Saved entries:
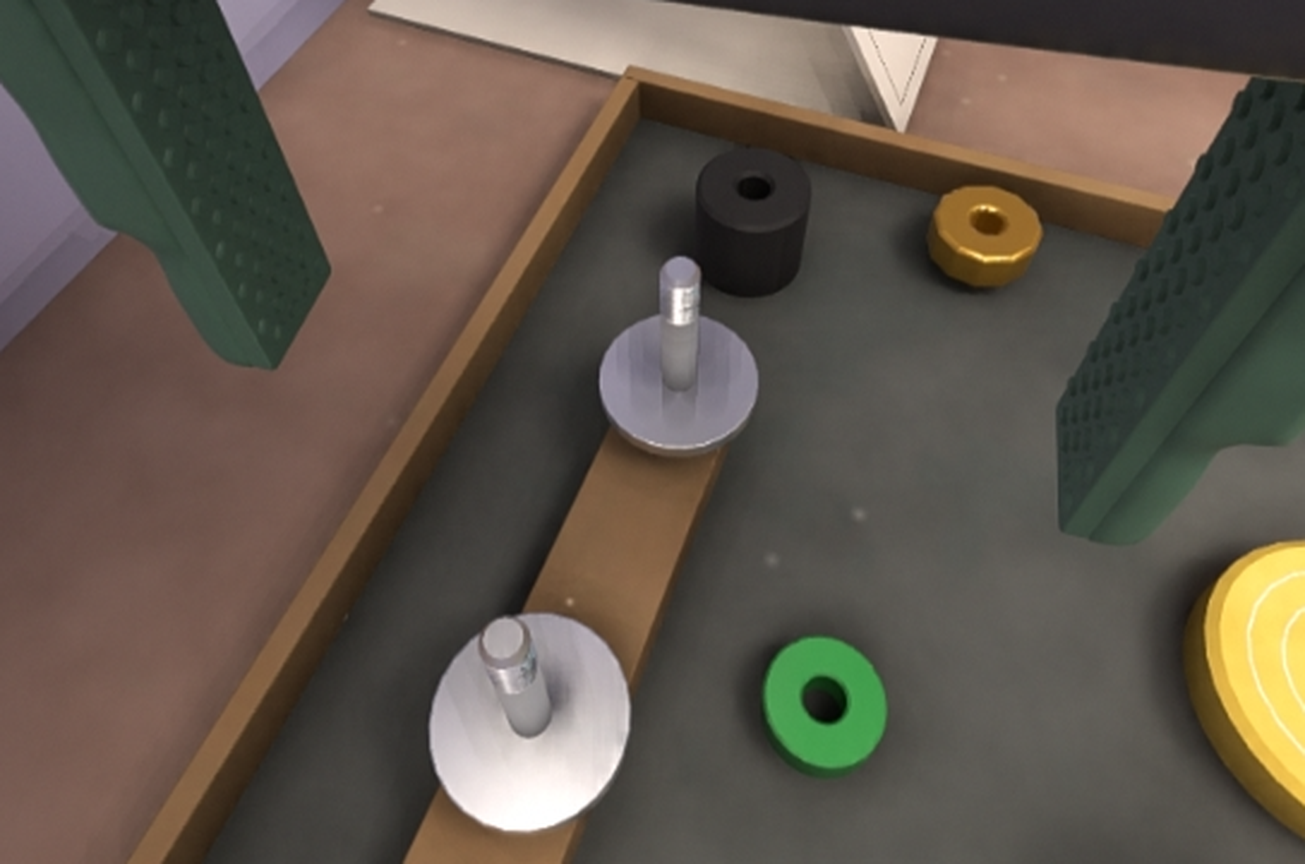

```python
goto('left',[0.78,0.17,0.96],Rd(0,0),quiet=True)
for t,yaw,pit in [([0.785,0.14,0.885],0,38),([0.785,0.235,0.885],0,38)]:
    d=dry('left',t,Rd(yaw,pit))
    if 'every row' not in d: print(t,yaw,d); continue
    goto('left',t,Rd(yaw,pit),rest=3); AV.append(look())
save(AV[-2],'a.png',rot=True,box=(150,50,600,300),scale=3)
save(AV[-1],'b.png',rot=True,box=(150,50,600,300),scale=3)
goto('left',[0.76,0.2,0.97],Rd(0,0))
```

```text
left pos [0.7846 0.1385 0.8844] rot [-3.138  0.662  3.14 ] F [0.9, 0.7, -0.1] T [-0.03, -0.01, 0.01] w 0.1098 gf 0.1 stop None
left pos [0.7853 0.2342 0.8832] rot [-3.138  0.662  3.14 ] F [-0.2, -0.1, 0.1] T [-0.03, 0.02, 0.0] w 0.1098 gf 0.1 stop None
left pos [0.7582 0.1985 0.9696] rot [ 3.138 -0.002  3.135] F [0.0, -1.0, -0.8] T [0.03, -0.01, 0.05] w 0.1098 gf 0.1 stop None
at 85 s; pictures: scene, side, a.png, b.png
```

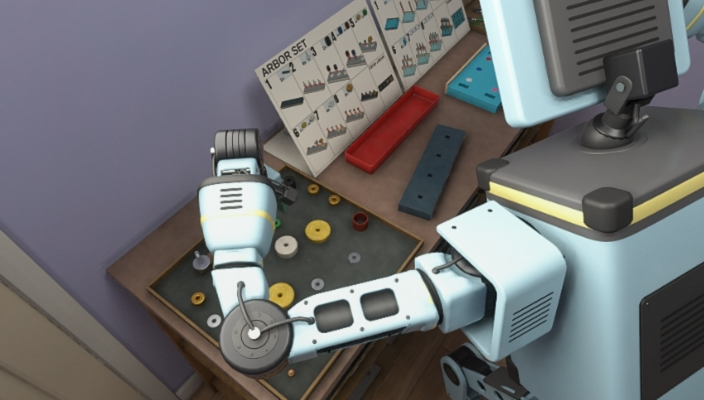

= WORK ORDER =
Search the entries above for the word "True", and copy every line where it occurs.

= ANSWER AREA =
goto('left',[0.78,0.17,0.96],Rd(0,0),quiet=True)
save(AV[-2],'a.png',rot=True,box=(150,50,600,300),scale=3)
save(AV[-1],'b.png',rot=True,box=(150,50,600,300),scale=3)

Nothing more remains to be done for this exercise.